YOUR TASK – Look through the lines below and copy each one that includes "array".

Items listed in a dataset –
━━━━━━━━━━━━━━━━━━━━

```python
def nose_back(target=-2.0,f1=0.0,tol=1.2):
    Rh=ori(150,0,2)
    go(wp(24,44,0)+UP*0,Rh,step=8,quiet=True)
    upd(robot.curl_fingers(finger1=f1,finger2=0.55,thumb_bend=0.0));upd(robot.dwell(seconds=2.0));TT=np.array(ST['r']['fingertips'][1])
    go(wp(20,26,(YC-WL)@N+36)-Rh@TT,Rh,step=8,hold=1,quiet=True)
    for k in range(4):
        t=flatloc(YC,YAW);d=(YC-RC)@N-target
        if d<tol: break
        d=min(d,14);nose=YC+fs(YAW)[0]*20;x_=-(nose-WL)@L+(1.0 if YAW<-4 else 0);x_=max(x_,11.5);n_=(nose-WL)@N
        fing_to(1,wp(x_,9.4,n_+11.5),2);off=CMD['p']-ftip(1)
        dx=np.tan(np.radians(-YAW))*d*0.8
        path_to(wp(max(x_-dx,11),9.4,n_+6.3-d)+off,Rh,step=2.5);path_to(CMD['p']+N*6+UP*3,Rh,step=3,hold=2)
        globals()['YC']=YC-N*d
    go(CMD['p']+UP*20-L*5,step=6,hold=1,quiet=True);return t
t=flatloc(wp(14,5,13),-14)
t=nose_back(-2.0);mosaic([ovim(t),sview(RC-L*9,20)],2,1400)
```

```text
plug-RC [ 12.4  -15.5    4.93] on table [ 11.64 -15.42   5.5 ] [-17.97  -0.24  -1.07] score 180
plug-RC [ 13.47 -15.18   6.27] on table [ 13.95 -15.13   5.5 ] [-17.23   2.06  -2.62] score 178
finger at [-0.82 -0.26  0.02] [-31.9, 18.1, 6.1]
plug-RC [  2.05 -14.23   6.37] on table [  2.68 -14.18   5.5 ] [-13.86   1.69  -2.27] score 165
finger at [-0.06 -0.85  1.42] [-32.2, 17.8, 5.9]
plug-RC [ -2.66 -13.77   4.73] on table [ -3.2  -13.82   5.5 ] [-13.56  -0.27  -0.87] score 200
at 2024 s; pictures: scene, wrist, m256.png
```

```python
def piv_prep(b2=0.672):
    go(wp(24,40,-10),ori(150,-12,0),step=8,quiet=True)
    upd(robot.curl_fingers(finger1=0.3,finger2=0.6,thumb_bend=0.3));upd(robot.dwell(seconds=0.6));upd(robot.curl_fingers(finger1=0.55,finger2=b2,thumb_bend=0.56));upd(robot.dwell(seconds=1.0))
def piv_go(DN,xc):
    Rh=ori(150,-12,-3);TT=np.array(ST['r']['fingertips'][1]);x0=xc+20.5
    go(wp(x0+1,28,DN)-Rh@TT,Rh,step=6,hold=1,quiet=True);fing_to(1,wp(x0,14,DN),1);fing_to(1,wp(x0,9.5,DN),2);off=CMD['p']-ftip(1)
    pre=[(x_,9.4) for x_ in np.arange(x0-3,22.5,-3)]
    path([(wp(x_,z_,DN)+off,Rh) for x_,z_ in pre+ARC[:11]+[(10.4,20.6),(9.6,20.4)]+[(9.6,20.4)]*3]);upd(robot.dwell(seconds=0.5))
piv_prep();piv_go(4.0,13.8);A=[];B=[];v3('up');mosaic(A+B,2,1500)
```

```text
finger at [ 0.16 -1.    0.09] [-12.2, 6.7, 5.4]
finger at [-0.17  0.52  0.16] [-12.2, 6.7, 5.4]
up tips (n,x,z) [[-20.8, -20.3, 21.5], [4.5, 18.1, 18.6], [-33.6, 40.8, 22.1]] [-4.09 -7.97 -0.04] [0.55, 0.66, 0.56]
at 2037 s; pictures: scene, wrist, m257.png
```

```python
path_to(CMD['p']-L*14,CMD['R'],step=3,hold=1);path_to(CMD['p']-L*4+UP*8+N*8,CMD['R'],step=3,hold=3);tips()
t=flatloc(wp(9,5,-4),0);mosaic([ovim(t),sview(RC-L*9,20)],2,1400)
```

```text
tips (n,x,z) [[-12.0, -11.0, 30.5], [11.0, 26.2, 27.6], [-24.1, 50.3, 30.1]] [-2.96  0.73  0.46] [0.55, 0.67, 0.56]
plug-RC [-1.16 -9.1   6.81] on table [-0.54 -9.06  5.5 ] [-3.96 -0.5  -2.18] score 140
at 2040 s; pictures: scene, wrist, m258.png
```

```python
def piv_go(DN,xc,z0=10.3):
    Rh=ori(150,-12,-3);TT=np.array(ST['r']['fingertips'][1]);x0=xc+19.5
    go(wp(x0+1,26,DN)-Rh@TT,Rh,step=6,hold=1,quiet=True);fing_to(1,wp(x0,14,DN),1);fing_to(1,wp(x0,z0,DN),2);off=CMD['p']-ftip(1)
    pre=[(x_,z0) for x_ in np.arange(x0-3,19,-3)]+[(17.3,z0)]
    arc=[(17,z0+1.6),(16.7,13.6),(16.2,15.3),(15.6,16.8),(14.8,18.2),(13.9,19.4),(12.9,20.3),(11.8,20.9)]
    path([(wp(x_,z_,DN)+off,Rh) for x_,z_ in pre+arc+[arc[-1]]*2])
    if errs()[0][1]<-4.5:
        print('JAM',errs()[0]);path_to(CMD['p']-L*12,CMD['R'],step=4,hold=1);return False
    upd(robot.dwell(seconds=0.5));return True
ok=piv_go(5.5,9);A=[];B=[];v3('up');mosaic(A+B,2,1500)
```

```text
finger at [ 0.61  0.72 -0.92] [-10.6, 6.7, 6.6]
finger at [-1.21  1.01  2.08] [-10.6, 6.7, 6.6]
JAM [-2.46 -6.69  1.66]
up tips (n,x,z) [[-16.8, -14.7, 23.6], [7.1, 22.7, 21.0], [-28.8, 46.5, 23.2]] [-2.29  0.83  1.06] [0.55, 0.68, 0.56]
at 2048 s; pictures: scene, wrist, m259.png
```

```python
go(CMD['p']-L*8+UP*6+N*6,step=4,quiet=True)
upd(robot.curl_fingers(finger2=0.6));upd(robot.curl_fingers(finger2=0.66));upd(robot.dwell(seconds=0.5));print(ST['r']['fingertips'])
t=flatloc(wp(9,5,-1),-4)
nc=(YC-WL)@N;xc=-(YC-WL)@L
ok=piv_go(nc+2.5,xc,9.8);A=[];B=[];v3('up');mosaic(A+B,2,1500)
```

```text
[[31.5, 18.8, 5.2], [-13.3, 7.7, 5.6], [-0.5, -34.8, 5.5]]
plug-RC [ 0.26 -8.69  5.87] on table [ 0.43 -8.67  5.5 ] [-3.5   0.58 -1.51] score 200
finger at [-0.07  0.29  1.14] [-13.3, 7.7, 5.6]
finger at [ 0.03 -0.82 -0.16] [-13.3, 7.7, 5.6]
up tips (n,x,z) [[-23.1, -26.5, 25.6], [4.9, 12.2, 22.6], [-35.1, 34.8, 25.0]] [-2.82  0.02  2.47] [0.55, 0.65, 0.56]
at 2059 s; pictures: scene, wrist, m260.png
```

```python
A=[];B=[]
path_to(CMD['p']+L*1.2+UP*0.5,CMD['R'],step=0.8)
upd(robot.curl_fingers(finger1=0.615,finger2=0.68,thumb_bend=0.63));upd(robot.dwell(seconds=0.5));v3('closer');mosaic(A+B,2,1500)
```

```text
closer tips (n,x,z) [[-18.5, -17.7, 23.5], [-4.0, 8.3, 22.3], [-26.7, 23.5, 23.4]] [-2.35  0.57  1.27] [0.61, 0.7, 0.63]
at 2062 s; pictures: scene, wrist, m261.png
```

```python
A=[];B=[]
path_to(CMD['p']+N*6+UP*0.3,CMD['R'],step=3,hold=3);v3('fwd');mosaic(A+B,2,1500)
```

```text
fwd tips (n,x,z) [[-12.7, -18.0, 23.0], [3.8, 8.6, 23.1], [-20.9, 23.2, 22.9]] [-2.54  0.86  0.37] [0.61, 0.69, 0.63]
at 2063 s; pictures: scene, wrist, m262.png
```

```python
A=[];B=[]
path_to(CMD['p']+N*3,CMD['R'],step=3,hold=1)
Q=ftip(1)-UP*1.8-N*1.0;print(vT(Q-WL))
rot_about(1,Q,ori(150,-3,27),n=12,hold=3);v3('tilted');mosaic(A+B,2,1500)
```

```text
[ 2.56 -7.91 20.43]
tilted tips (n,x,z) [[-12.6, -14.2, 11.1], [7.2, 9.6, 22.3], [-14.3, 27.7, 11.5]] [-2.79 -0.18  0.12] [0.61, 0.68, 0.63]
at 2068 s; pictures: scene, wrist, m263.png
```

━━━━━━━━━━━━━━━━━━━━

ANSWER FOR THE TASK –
    upd(robot.curl_fingers(finger1=f1,finger2=0.55,thumb_bend=0.0));upd(robot.dwell(seconds=2.0));TT=np.array(ST['r']['fingertips'][1])
    Rh=ori(150,-12,-3);TT=np.array(ST['r']['fingertips'][1]);x0=xc+20.5
    Rh=ori(150,-12,-3);TT=np.array(ST['r']['fingertips'][1]);x0=xc+19.5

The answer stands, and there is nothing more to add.